The trek to Lukla on the 29th went well, with some light rain causing us to don parkas and umbrellas for the last part of the trek. After lunch we went to the earthquake-damaged heliport building to retrieve Greg.
He lay, white-shrouded, within the three remaining walls of the heliport office with two other bodies tied in red and blue tarpaulins (one labelled "unknown") that had been brought from base camp. We carried him outside past an injured Sherpa climber on a stretcher and beneath the rotating blades of a helicopter on to the slippery mud and rock tracks of Lukla and up the hillside to a ridge above.
A Buddhist monk led us up the track with a silk karta-scarf symbolically drawing Greg on up the path to the next life and to an airy cremation site with views (once the rain stopped) to the north towards the Himalayas and west to the setting sun.

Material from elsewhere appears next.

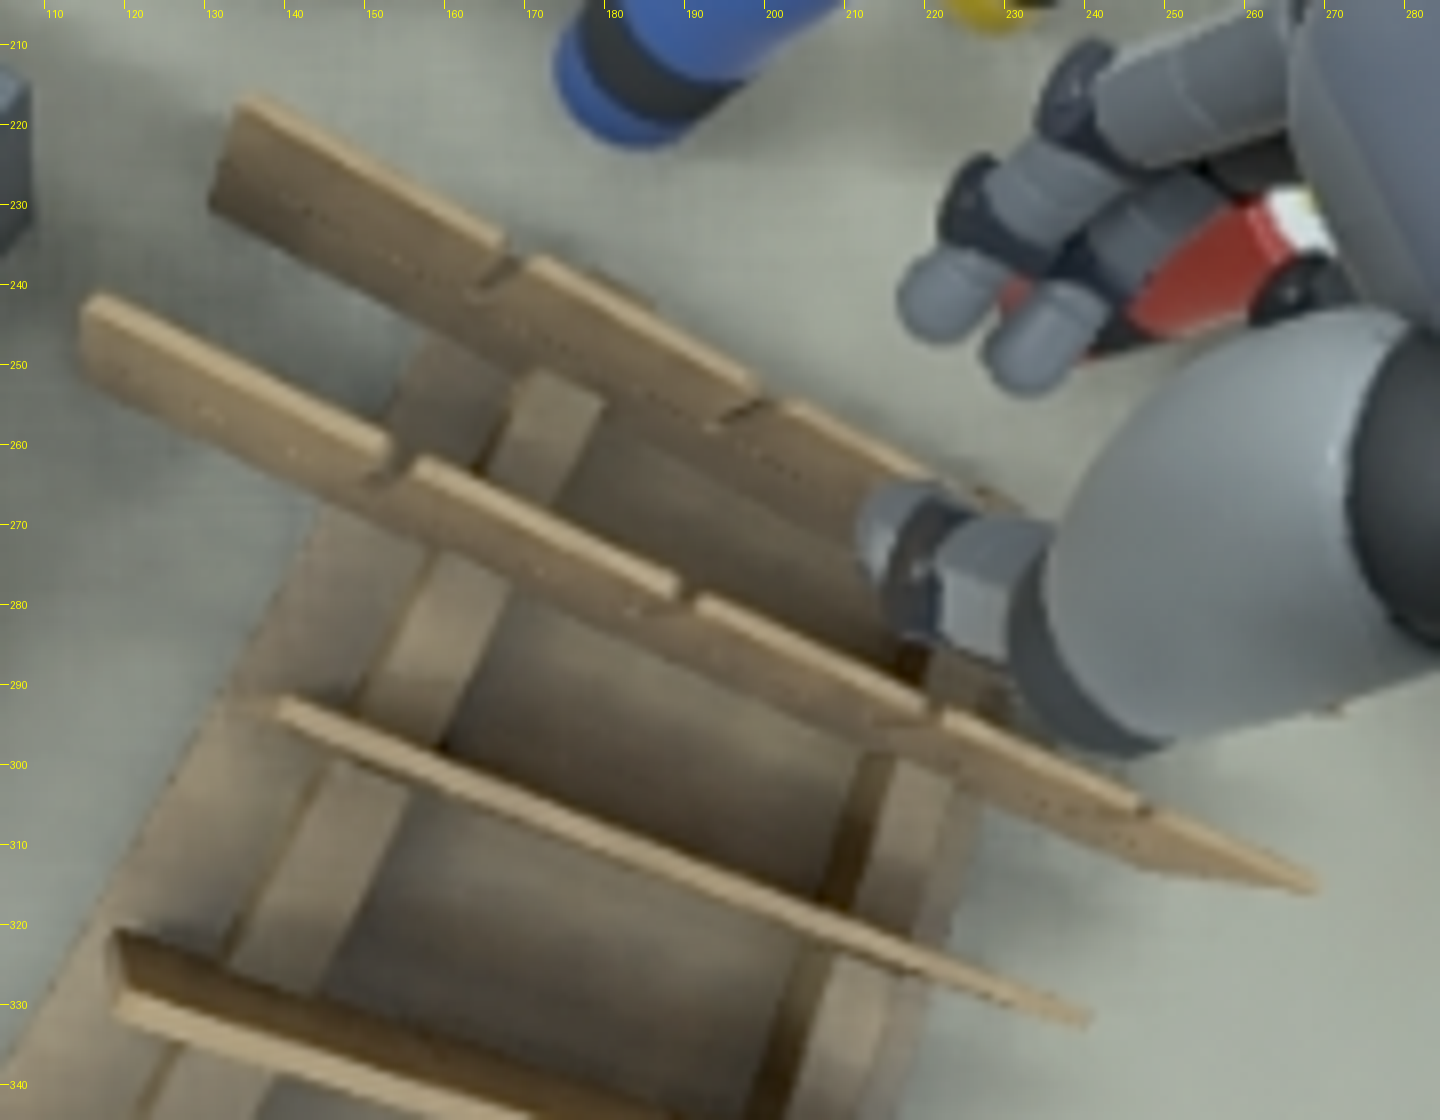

Beneath a parade of umbrellas we, the old collegians, said farewell to Greg as the smoke lifted into the clearing Himalayan sky.
Back in Kathmandu the great shrines of Kathmandu Valley are rubble and the appalling death toll is now more than 8000. Yet the people of Nepal retain their resilient and irrepressible shine despite it all. But they are going to need help.
So we are working hard on all of this now, with the added challenge of the 7.4 quake on May 12 adding to the death and destruction. And I feel determined to do an even better job, inspired by what we shared, what we lost and what we gained, trekking in the valley of Everest.